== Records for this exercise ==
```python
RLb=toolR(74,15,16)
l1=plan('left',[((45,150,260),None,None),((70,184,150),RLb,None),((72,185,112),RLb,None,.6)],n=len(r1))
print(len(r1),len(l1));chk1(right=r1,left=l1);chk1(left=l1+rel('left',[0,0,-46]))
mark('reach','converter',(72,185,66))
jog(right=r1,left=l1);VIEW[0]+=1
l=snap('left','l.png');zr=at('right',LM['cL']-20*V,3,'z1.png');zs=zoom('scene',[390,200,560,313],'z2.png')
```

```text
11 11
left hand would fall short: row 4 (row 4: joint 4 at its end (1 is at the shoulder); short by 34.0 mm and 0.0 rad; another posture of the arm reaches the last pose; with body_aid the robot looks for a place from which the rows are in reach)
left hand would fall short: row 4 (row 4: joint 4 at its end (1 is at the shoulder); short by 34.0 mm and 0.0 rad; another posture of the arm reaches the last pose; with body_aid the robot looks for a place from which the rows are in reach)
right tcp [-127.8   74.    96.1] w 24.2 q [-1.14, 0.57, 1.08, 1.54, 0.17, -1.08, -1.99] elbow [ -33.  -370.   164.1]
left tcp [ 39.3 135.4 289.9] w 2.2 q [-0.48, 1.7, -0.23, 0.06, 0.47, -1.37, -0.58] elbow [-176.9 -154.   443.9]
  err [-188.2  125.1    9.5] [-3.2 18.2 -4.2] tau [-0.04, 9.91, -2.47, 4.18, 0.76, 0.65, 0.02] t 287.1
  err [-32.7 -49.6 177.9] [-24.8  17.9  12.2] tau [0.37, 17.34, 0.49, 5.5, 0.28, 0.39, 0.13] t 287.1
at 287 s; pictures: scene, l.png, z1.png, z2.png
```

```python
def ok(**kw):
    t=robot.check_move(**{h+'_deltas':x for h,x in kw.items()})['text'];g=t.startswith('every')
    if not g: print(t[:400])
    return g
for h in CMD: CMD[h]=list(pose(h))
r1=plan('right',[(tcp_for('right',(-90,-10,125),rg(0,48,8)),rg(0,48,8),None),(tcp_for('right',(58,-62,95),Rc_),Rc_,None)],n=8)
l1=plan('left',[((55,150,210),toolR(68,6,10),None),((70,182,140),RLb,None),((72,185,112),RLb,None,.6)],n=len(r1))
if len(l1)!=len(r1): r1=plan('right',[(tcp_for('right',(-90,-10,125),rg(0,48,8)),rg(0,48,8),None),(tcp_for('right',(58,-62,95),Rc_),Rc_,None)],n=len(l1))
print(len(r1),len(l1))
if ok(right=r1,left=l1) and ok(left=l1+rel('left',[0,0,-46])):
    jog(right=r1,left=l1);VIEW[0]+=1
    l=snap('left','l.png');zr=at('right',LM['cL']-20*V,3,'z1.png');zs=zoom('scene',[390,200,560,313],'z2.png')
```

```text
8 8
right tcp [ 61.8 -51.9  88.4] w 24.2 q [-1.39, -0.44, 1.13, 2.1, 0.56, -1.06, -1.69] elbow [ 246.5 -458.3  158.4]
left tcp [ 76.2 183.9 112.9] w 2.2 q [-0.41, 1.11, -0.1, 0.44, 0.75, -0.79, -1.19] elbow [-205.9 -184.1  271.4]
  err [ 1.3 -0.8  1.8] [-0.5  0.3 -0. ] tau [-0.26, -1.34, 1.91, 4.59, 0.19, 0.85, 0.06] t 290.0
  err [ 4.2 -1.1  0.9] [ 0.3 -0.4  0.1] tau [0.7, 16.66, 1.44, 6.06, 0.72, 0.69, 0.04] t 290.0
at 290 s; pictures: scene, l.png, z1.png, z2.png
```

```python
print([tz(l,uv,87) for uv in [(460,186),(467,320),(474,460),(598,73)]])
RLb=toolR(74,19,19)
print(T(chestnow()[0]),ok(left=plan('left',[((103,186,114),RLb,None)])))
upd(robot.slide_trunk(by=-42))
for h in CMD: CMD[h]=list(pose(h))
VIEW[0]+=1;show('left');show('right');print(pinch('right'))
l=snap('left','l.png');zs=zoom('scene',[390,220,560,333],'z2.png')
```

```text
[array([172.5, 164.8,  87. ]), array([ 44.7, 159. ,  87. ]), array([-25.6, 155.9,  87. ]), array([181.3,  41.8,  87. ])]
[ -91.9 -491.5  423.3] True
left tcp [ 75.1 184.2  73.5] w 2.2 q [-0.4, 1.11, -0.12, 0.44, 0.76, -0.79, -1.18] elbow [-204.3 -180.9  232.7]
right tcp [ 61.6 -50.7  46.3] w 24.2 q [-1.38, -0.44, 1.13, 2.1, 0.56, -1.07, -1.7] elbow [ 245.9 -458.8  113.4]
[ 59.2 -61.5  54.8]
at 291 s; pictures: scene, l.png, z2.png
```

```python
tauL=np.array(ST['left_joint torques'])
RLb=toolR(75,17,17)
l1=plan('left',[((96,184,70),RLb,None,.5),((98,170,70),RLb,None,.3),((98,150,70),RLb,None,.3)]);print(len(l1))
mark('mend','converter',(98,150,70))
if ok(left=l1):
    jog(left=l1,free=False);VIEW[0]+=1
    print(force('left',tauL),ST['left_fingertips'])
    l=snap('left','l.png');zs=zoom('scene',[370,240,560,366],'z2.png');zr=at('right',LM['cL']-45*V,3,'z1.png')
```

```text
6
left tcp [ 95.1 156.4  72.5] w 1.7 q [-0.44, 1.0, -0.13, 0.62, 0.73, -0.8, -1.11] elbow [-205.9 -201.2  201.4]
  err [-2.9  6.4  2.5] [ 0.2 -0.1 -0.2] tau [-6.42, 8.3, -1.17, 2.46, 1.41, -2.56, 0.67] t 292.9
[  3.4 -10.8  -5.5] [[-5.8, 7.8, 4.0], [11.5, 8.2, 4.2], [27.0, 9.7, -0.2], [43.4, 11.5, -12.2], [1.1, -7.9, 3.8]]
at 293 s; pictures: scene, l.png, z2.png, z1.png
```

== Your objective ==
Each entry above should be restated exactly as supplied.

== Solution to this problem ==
```python
RLb=toolR(74,15,16)
l1=plan('left',[((45,150,260),None,None),((70,184,150),RLb,None),((72,185,112),RLb,None,.6)],n=len(r1))
print(len(r1),len(l1));chk1(right=r1,left=l1);chk1(left=l1+rel('left',[0,0,-46]))
mark('reach','converter',(72,185,66))
jog(right=r1,left=l1);VIEW[0]+=1
l=snap('left','l.png');zr=at('right',LM['cL']-20*V,3,'z1.png');zs=zoom('scene',[390,200,560,313],'z2.png')
```

```text
11 11
left hand would fall short: row 4 (row 4: joint 4 at its end (1 is at the shoulder); short by 34.0 mm and 0.0 rad; another posture of the arm reaches the last pose; with body_aid the robot looks for a place from which the rows are in reach)
left hand would fall short: row 4 (row 4: joint 4 at its end (1 is at the shoulder); short by 34.0 mm and 0.0 rad; another posture of the arm reaches the last pose; with body_aid the robot looks for a place from which the rows are in reach)
right tcp [-127.8   74.    96.1] w 24.2 q [-1.14, 0.57, 1.08, 1.54, 0.17, -1.08, -1.99] elbow [ -33.  -370.   164.1]
left tcp [ 39.3 135.4 289.9] w 2.2 q [-0.48, 1.7, -0.23, 0.06, 0.47, -1.37, -0.58] elbow [-176.9 -154.   443.9]
  err [-188.2  125.1    9.5] [-3.2 18.2 -4.2] tau [-0.04, 9.91, -2.47, 4.18, 0.76, 0.65, 0.02] t 287.1
  err [-32.7 -49.6 177.9] [-24.8  17.9  12.2] tau [0.37, 17.34, 0.49, 5.5, 0.28, 0.39, 0.13] t 287.1
at 287 s; pictures: scene, l.png, z1.png, z2.png
```

```python
def ok(**kw):
    t=robot.check_move(**{h+'_deltas':x for h,x in kw.items()})['text'];g=t.startswith('every')
    if not g: print(t[:400])
    return g
for h in CMD: CMD[h]=list(pose(h))
r1=plan('right',[(tcp_for('right',(-90,-10,125),rg(0,48,8)),rg(0,48,8),None),(tcp_for('right',(58,-62,95),Rc_),Rc_,None)],n=8)
l1=plan('left',[((55,150,210),toolR(68,6,10),None),((70,182,140),RLb,None),((72,185,112),RLb,None,.6)],n=len(r1))
if len(l1)!=len(r1): r1=plan('right',[(tcp_for('right',(-90,-10,125),rg(0,48,8)),rg(0,48,8),None),(tcp_for('right',(58,-62,95),Rc_),Rc_,None)],n=len(l1))
print(len(r1),len(l1))
if ok(right=r1,left=l1) and ok(left=l1+rel('left',[0,0,-46])):
    jog(right=r1,left=l1);VIEW[0]+=1
    l=snap('left','l.png');zr=at('right',LM['cL']-20*V,3,'z1.png');zs=zoom('scene',[390,200,560,313],'z2.png')
```

```text
8 8
right tcp [ 61.8 -51.9  88.4] w 24.2 q [-1.39, -0.44, 1.13, 2.1, 0.56, -1.06, -1.69] elbow [ 246.5 -458.3  158.4]
left tcp [ 76.2 183.9 112.9] w 2.2 q [-0.41, 1.11, -0.1, 0.44, 0.75, -0.79, -1.19] elbow [-205.9 -184.1  271.4]
  err [ 1.3 -0.8  1.8] [-0.5  0.3 -0. ] tau [-0.26, -1.34, 1.91, 4.59, 0.19, 0.85, 0.06] t 290.0
  err [ 4.2 -1.1  0.9] [ 0.3 -0.4  0.1] tau [0.7, 16.66, 1.44, 6.06, 0.72, 0.69, 0.04] t 290.0
at 290 s; pictures: scene, l.png, z1.png, z2.png
```

```python
print([tz(l,uv,87) for uv in [(460,186),(467,320),(474,460),(598,73)]])
RLb=toolR(74,19,19)
print(T(chestnow()[0]),ok(left=plan('left',[((103,186,114),RLb,None)])))
upd(robot.slide_trunk(by=-42))
for h in CMD: CMD[h]=list(pose(h))
VIEW[0]+=1;show('left');show('right');print(pinch('right'))
l=snap('left','l.png');zs=zoom('scene',[390,220,560,333],'z2.png')
```

```text
[array([172.5, 164.8,  87. ]), array([ 44.7, 159. ,  87. ]), array([-25.6, 155.9,  87. ]), array([181.3,  41.8,  87. ])]
[ -91.9 -491.5  423.3] True
left tcp [ 75.1 184.2  73.5] w 2.2 q [-0.4, 1.11, -0.12, 0.44, 0.76, -0.79, -1.18] elbow [-204.3 -180.9  232.7]
right tcp [ 61.6 -50.7  46.3] w 24.2 q [-1.38, -0.44, 1.13, 2.1, 0.56, -1.07, -1.7] elbow [ 245.9 -458.8  113.4]
[ 59.2 -61.5  54.8]
at 291 s; pictures: scene, l.png, z2.png
```

```python
tauL=np.array(ST['left_joint torques'])
RLb=toolR(75,17,17)
l1=plan('left',[((96,184,70),RLb,None,.5),((98,170,70),RLb,None,.3),((98,150,70),RLb,None,.3)]);print(len(l1))
mark('mend','converter',(98,150,70))
if ok(left=l1):
    jog(left=l1,free=False);VIEW[0]+=1
    print(force('left',tauL),ST['left_fingertips'])
    l=snap('left','l.png');zs=zoom('scene',[370,240,560,366],'z2.png');zr=at('right',LM['cL']-45*V,3,'z1.png')
```

```text
6
left tcp [ 95.1 156.4  72.5] w 1.7 q [-0.44, 1.0, -0.13, 0.62, 0.73, -0.8, -1.11] elbow [-205.9 -201.2  201.4]
  err [-2.9  6.4  2.5] [ 0.2 -0.1 -0.2] tau [-6.42, 8.3, -1.17, 2.46, 1.41, -2.56, 0.67] t 292.9
[  3.4 -10.8  -5.5] [[-5.8, 7.8, 4.0], [11.5, 8.2, 4.2], [27.0, 9.7, -0.2], [43.4, 11.5, -12.2], [1.1, -7.9, 3.8]]
at 293 s; pictures: scene, l.png, z2.png, z1.png
```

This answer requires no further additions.